La temática del amor también cristaliza hacia su propio pueblo, Poley, Aguilar, en forma de magistral soneto: “Poley de mi pasión, espliego, altura, / de la memoria anclada en torres mías; / bien sabes tú que aquellas fueron frías / llagas de amor, de ocaso y mordedura. / Todo lo fui enredando a ti, cintura / de la inasible rosa de mis días. / Qué adversamente tú me lo advertías: / esta es Castilla altiva, suave y dura. / Como en atril de soledad, declama / mi voz la historia de mi excelso vuelo, / cuerpo a cuerpo tu empeño contra el mío. / Quiera la suerte que esta endeble llama / nunca se apague lejos de tu suelo. / Porque sin él me extraño y me extravío”.

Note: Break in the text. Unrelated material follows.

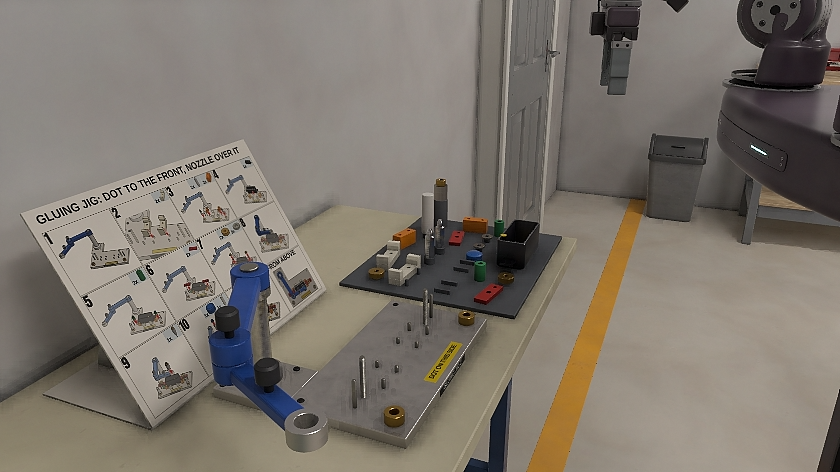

El libro obtiene el Premio Nacional de la Crítica de 1982. Y a partir de entonces no cesaron los reconocimientos. Dos años después, lo nombran Hijo Predilecto de Aguilar. En 1990, el año en que publica sus cuatro sonetos de La gorriata, recibe la Medalla de Plata de las Letras Andaluzas. En el titulado “A lo divino” lamenta, un tanto barrocamente, la pérdida del amor... “Dejar de serlo tras de haberlo sido. / Dejar de amar después de haber amado. / Dejarlo todo y no haber dejado / nada que no estuviera ya perdido. / Haber tenido el corazón rendido / como quien se sabía derrotado. / Haberlo puesto todo en el costado / de una llaga sin daga y sin sentido. / Haberle dicho un día y otro día / que era como la flor de la alfaguara. / Haber caído en tan adversa suerte, / yo que lo quise tanto y se reía. / Tener la gloria entre las manos para / abandonarla en brazos de la muerte”.

20 años sin Vicente Núñez, el poeta que la llamaba «ramera»

Cuando en mayo de 2002 le concede el Ateneo de Córdoba el Premio Andalucía Luis de Góngora y Argote de las Letras, la poesía de Vicente Núñez había alcanzado la madurez que nadie, salvo él, había fomentado en sus largos años de soledad sin haber sido nunca un solitario: “Sentí que mi vida era / una impostura exquisita / y sucumbí a la infinita / rosa de la primavera. / Obseso de la armonía, / vendí mi cuerpo cantando. / Con el alma estoy pagando / la rosa que no era mía”.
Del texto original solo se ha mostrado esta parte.